Google Sheets – Use Negative DURATION Formatted Cell in Google Scripts

google sheetsgoogle-apps-script

I'm using Google Spreadsheets and I have a sheet in the following format:

Start | End     | Partial result | Expected | Total
08:00 | 12:00   | 04:00          | 05:00    | -01:00
14:00 | 18:00   | 04:00          | 05:00    | -01:00
----------------------------------------------------
                                 | Month tot| -02:00

As you can see, it allows for negative duration stamps. This is causing me a lot of trouble in Google Scripts.

I want to email everyone a monthly summary.

Here's a simple snippet:

var sheet = SpreadsheetApp.getActive().getSheetByName(...);
var monthlyTotal = sheet.getRange(1, 1).getValue(); //The total is at cell A1

Now, when I debug, it shows my monthlyTotal as a Date object, set to Tue Dec 26 1899 14:50:28 GMT-0300 (BRT) (this is quite correct, my result is -81:16:00, it subtracted 81:16 from 1900-01-01 00:00:00, no issues there).

Now, I have no idea how to get back to a duration format (-81:16). I have tried converting this date object to a negative timestamp, but +monthlyTotal returns what I believe to be a wrong value (-2212132172000).

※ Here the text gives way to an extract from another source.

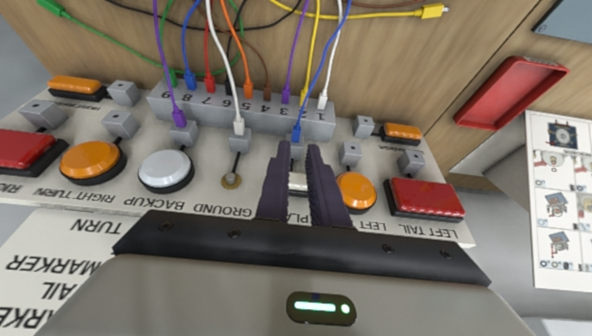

I have no idea how to turn a Date object from before 1900 to a timestamp and, as a consequence, I don't know how to proceed.

Best Answer

Short answer

Don't use .getValue() on date/time cells. Instead, put =TO_TEXT(A1) somewhere (or already have A1 containing something like TO_TEXT(SUM(E2:E)), and use .getValue() to get that string. Numbers and strings pass between sheets and scripts reliably, unlike dates and times.

Explanation

Unlike the Unix operating systems for which the epoch begins at 1970-01-01, Google Sheets use December 30, 1899 0:00:00 as 0 time, which you can see by entering =TO_DATE(0) anywhere in your spreadsheet.

In principle, you could apply .valueOf() to the duration value returned by .getValue(): this returns the JavaScript timestamp, which is the number of milliseconds from the beginning of 1970. Dividing by 1000 gives the Unix timestamp.

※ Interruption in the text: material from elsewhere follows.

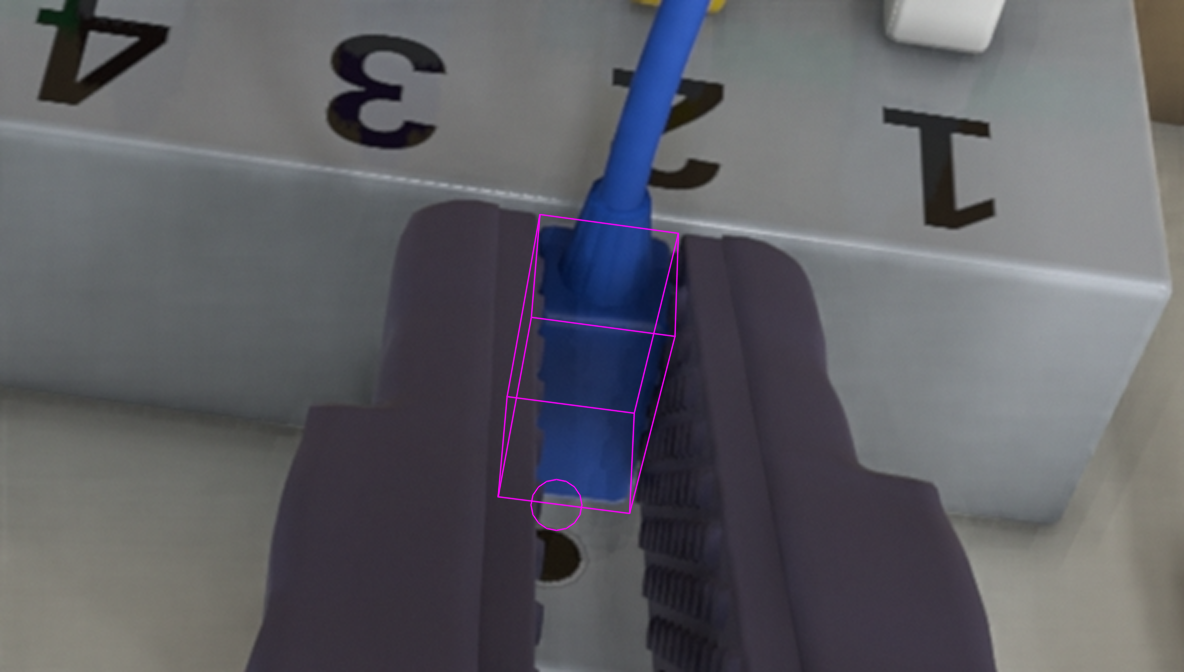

However, this is problematic because Unix timestamp and consequently JavaScript timestamp are measured from the moment 1970-01-01 00:00:00 in UTC, while the 0 mark of Google Sheets is in the local timezone.

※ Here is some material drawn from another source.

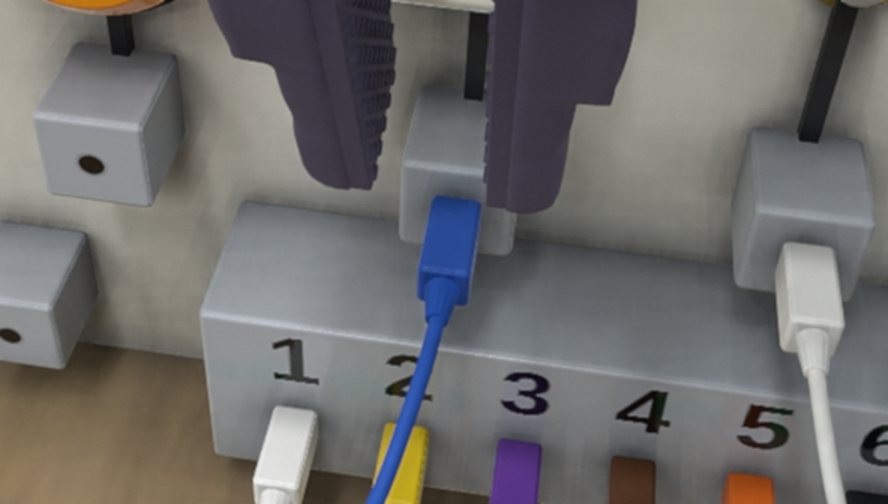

If you try to adjust for timezones using new Date().getTimezoneOffset(); be warned that script time zone may be different from sheet time zone: documentation says this is "a frequent source of scripting bugs". The method Spreadsheet.getSpreadsheetTimeZone() gives the timezone of Spreadsheet itself, but it's returned as a string like 'America/New York', which does not directly translate to an offset.